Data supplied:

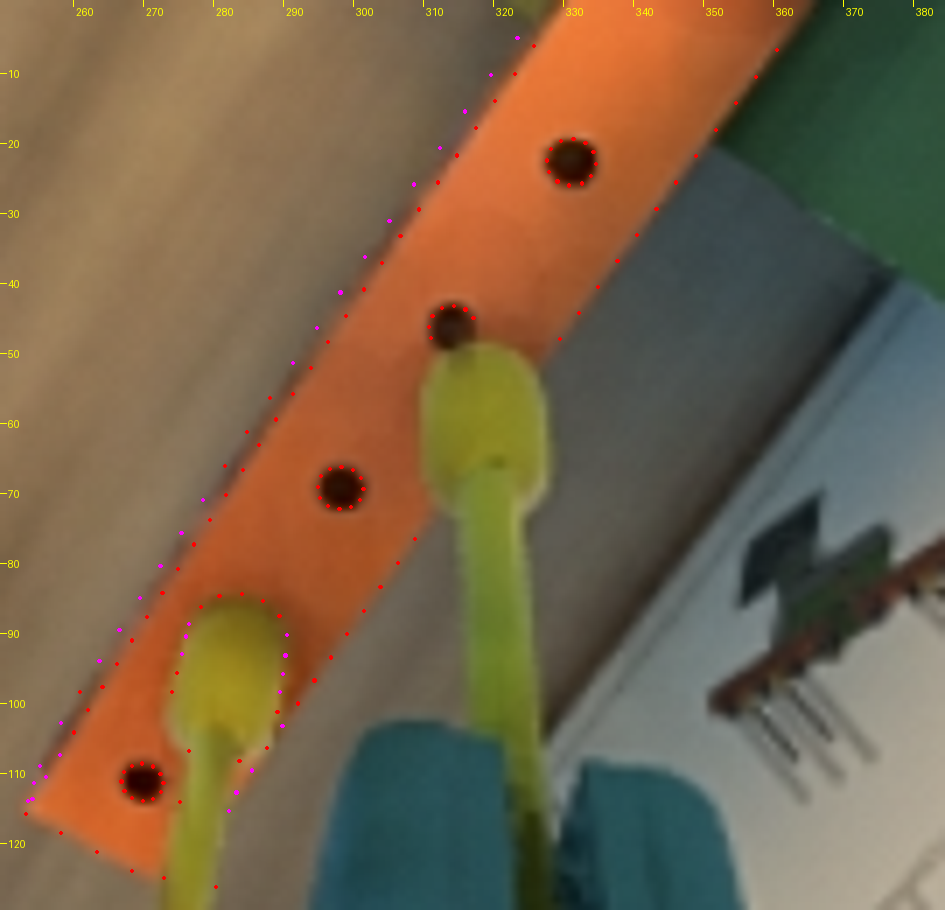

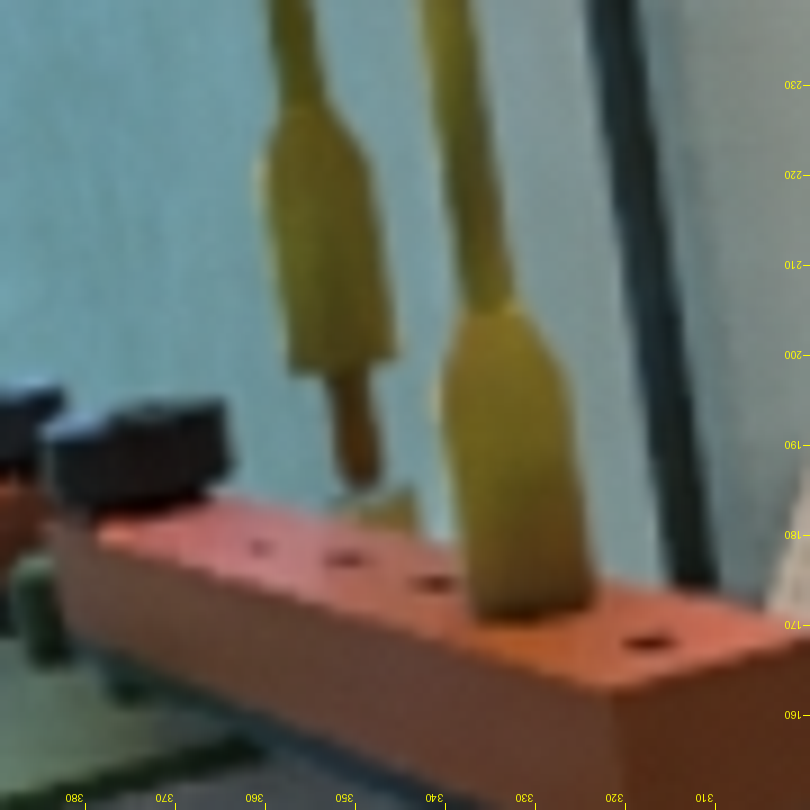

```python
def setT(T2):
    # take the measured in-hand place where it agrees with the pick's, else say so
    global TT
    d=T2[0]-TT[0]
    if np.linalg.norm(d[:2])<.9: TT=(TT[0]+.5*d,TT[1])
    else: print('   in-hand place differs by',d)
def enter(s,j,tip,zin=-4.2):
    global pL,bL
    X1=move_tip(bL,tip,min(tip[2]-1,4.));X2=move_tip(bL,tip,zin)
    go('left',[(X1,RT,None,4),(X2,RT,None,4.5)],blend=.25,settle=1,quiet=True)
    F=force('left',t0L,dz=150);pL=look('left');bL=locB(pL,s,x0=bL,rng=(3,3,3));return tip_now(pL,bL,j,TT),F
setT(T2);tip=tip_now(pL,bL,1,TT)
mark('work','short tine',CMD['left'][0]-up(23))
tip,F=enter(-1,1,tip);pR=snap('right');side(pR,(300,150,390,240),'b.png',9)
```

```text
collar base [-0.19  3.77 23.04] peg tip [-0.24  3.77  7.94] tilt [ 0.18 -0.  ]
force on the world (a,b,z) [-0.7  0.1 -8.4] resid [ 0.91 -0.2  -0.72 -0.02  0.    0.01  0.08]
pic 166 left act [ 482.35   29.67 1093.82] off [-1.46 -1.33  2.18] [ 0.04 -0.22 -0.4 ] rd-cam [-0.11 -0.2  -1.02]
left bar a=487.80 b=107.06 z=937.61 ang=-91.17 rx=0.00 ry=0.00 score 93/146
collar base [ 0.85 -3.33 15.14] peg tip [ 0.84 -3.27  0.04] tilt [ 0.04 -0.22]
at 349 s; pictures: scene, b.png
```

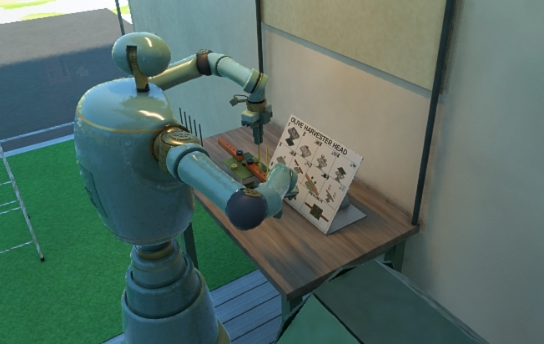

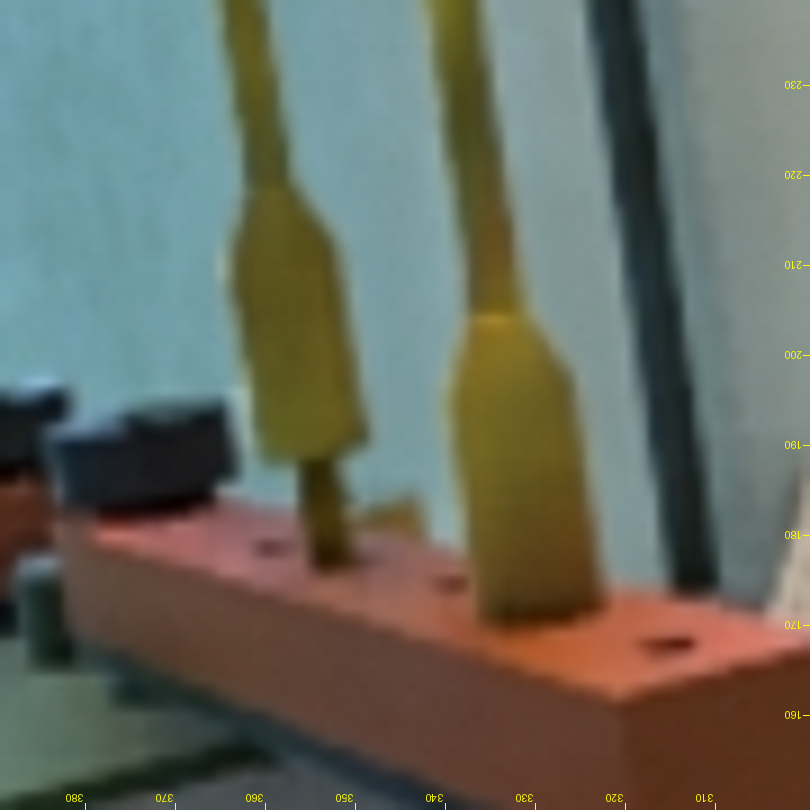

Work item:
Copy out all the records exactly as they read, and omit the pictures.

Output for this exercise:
```python
def setT(T2):
    # take the measured in-hand place where it agrees with the pick's, else say so
    global TT
    d=T2[0]-TT[0]
    if np.linalg.norm(d[:2])<.9: TT=(TT[0]+.5*d,TT[1])
    else: print('   in-hand place differs by',d)
def enter(s,j,tip,zin=-4.2):
    global pL,bL
    X1=move_tip(bL,tip,min(tip[2]-1,4.));X2=move_tip(bL,tip,zin)
    go('left',[(X1,RT,None,4),(X2,RT,None,4.5)],blend=.25,settle=1,quiet=True)
    F=force('left',t0L,dz=150);pL=look('left');bL=locB(pL,s,x0=bL,rng=(3,3,3));return tip_now(pL,bL,j,TT),F
setT(T2);tip=tip_now(pL,bL,1,TT)
mark('work','short tine',CMD['left'][0]-up(23))
tip,F=enter(-1,1,tip);pR=snap('right');side(pR,(300,150,390,240),'b.png',9)
```

```text
collar base [-0.19  3.77 23.04] peg tip [-0.24  3.77  7.94] tilt [ 0.18 -0.  ]
force on the world (a,b,z) [-0.7  0.1 -8.4] resid [ 0.91 -0.2  -0.72 -0.02  0.    0.01  0.08]
pic 166 left act [ 482.35   29.67 1093.82] off [-1.46 -1.33  2.18] [ 0.04 -0.22 -0.4 ] rd-cam [-0.11 -0.2  -1.02]
left bar a=487.80 b=107.06 z=937.61 ang=-91.17 rx=0.00 ry=0.00 score 93/146
collar base [ 0.85 -3.33 15.14] peg tip [ 0.84 -3.27  0.04] tilt [ 0.04 -0.22]
at 349 s; pictures: scene, b.png
```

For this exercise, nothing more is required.